Belki de en iyi seçenek psikiyatri ve anti psikiyatri arasında yapıcı diyalogu teşvik etmektir. Bu sayede bu zor alanda yardıma muhtaç insanları tedavi etmenin daha insancıl ve etkili yollarını bulunabilir.
Antipsikiyatri özelleştirilmiş tedavi yöntemleri
Antipsikiyatri yaklaşımı, klasik psikiyatrik tedavi yöntemlerine alternatif olarak özelleştirilmiş tedavi yöntemlerini de içerebilir. Özelleştirilmiş tedavi yöntemleri, bir bireyin özel ihtiyaçlarına ve koşullarına göre özel olarak tasarlandığı için, genellikle daha etkili olabilirler. Özelleştirilmiş tedavi yöntemleri arasında şunlar yer alabilir:
- Özel terapi seansları: Bu yöntem, bir terapist ve birey arasında yapılan özel terapi seanslarıdır. Bu seanslar, bireyin özel ihtiyaçlarına ve koşullarına göre özel olarak tasarlandığı için, genellikle daha etkili olabilir.

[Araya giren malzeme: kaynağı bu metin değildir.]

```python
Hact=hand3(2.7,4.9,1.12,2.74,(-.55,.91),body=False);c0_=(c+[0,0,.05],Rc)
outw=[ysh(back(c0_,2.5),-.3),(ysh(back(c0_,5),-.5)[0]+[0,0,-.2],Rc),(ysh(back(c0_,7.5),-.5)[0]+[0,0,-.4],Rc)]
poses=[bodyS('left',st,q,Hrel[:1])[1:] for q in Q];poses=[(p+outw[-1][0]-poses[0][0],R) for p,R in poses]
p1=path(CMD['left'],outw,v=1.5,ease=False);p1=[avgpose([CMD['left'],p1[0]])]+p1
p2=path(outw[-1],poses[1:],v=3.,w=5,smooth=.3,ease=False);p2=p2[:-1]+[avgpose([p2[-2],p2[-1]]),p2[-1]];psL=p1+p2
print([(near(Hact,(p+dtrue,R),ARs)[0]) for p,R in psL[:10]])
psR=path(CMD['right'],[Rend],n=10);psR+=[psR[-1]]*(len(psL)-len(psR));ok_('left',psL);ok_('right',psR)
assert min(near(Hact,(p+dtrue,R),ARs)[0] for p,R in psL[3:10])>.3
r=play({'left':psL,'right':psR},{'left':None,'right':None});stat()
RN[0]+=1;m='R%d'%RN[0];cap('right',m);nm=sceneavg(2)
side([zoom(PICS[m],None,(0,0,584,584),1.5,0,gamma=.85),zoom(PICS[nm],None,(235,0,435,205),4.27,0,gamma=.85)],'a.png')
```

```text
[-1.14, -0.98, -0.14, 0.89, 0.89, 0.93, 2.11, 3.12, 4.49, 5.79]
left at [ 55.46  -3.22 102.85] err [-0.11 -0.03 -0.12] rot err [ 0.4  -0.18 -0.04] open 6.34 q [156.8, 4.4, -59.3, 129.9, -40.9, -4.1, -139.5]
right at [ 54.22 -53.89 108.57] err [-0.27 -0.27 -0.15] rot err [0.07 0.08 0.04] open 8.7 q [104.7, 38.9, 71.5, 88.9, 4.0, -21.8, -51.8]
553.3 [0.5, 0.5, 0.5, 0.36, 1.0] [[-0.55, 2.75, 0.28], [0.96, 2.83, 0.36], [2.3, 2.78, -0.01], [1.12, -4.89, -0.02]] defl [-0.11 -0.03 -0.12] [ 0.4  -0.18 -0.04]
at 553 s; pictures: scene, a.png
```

- Sosyal destek grupları: Bu yöntem, benzer sorunları yaşayan bireylerin bir araya gelerek birbirlerine destek olmayı amaçlar. Bu gruplar, bireylerin özel ihtiyaçlarına ve koşullarına göre özel olarak tasarlandığı için, genellikle daha etkili olabilir.

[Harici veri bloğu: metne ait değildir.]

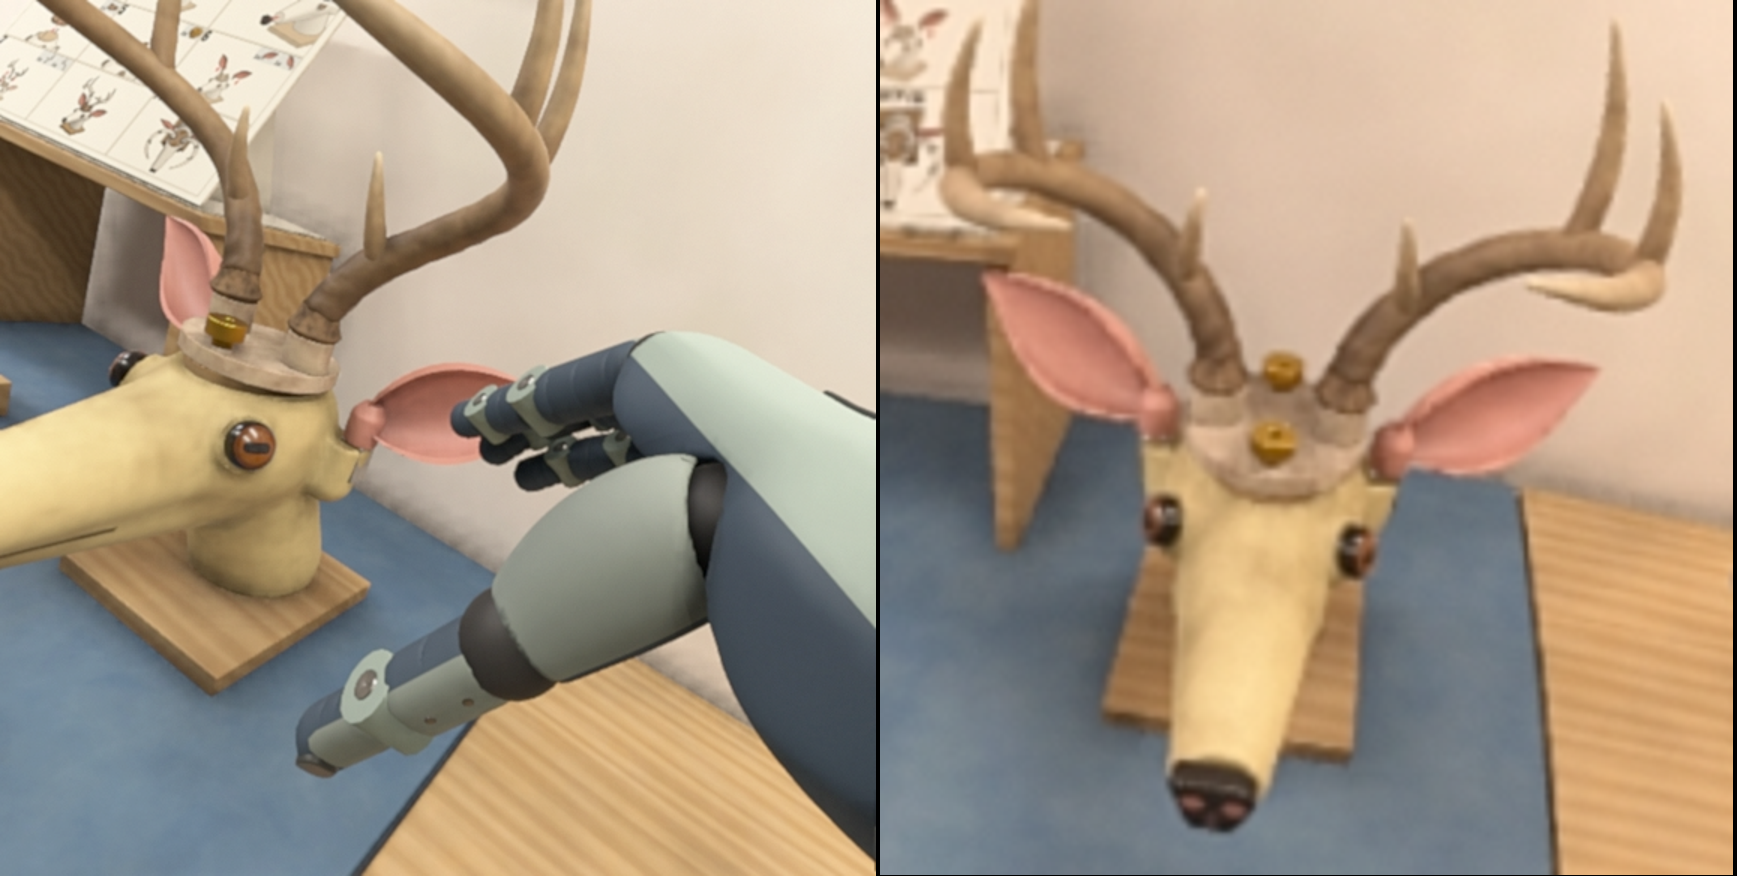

- Özel eğitim programları: Bu yöntem, bireyin özel ihtiyaçlarına ve koşullarına göre özel olarak tasarlandığı için, genellikle daha etkili olabilir. Örneğin, bir bireyin okuma ve yazma becerilerini geliştirmek için özel bir eğitim programı düzenlenebilir.
- Özel yaşam koçluğu: Bu yöntem, bir bireyin yaşam koşullarını ve koşullarını geliştirmeyi amaçlar. Örneğin, bir bireyin çalışma hayatına uyum sağlamasına yardımcı olmak için özel yaşam koçluğu hizmeti verilebilir.
- Özel terapi modaliteleri: Bu yöntem, bireyin özel ihtiyaçlarına ve koşullarına göre özel olarak tasarlandığı için, genellikle daha etkili olabilir. Örneğin, bir bireyin uyku düzenini düzene sokmak için özel bir terapi modalitesi kullanılabilir.